Par LA LETTRE DES JURISTES D'AFFAIRES

Par Alain Salgado, avocat associé, NeriØ Avocat.e.s, paru dans La Lettre des Juristes d'Affaires N° 1304 du 29/05/2017

L’inspection du travail a toujours joué un rôle central dans la répression des infractions au code du travail, de par son pouvoir de dresser un procès-verbal d’infraction qui est à l’origine de la grande majorité des mises en cause de la responsabilité pénale de l’entreprise et de ses dirigeants. Diverses réformes récentes, passées inaperçues, ont fait de l’inspection non seulement le policier du droit du travail, mais également un juge directement chargé de sanctionner.
Ces évolutions modifient profondément le rapport de force, nécessitent que l’avocat intervienne à un stade plus précoce de la procédure et les gestionnaires du risque pénal dans l’entreprise doivent impérativement intégrer cette révolution.

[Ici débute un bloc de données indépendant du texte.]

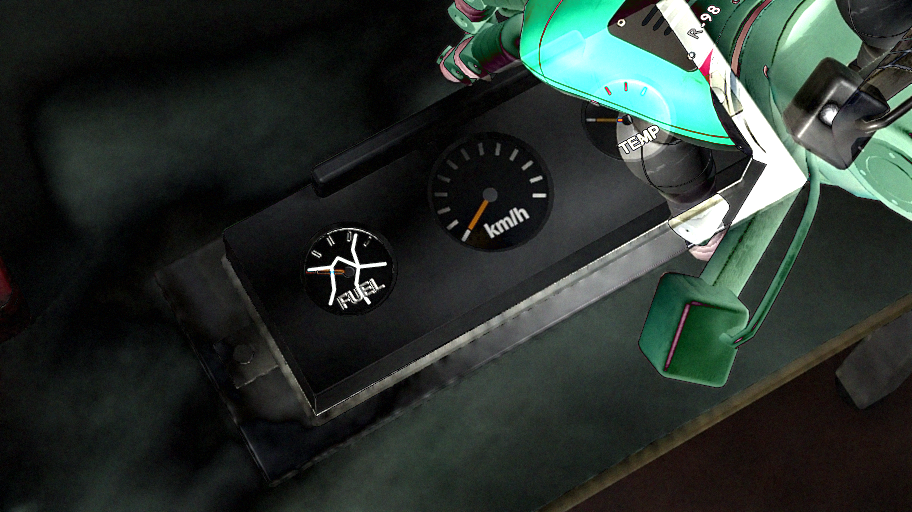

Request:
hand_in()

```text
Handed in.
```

L’inspection du travail dispose désormais de pouvoirs de police judiciaire en matière de lutte contre le travail illégal et notamment du droit de procéder à des auditions libres des personnes soupçonnées d’avoir commis une infraction. La personne convoquée se verra notifier ses droits et sera assistée par un avocat, mais se verra opposer devant les magistrats le contenu de ses auditions. La défense doit donc intégrer les règles et réflexes jusque-là réservés aux auditions par un officier de police judiciaire.

Ces réformes ont fait de l’inspection du travail une autorité quasi juridictionnelle par le biais de la transaction pénale


En outre, le législateur a accordé à l’inspection du travail un pouvoir quasi autonome de sanction par la mise en œuvre de la procédure de l’amende administrative, notamment en matière de détachement de travailleurs, travail illégal, travail des mineurs, temps de travail ou hygiène et sécurité (entre 2 000 et 10 000 € d’amende par salarié concerné selon l’infraction). Cette procédure est soumise aux règles de droit public, en phase d’instruction (notamment principe du contradictoire résultant du code des relations entre le public et l’administration) et de recours. Ces amendes administratives pouvant se cumuler avec des sanctions pénales, il est certain qu’à l’avenir un nouveau contentieux verra le jour, à savoir le droit pénal administratif, préalable à la défense devant les juridictions pénales.
Enfin, ces réformes ont fait de l’inspection du travail une autorité quasi juridictionnelle par le biais de la transaction pénale. Sous le contrôle probablement bienveillant du ministère public, l’inspection du travail pourra mettre un terme aux poursuites pénales pour les infractions, punies d’une peine inférieure à un an d’emprisonnement, prévues par l’article L. 8114-4 du code du travail (qui englobe une grande partie des infractions prévues par ce code).
La pratique semble s’orienter principalement en matière d’hygiène et sécurité où tout manquement à la règlementation du travail, même en l’absence d’accident, est puni d’une peine portée à 10 000 € d’amende par salarié exposé. Si l’on garde à l’esprit que cette peine est multipliée par 5 pour les personnes morales, on comprend mieux l’importance du dispositif et la nécessité d’être rapidement et efficacement assisté.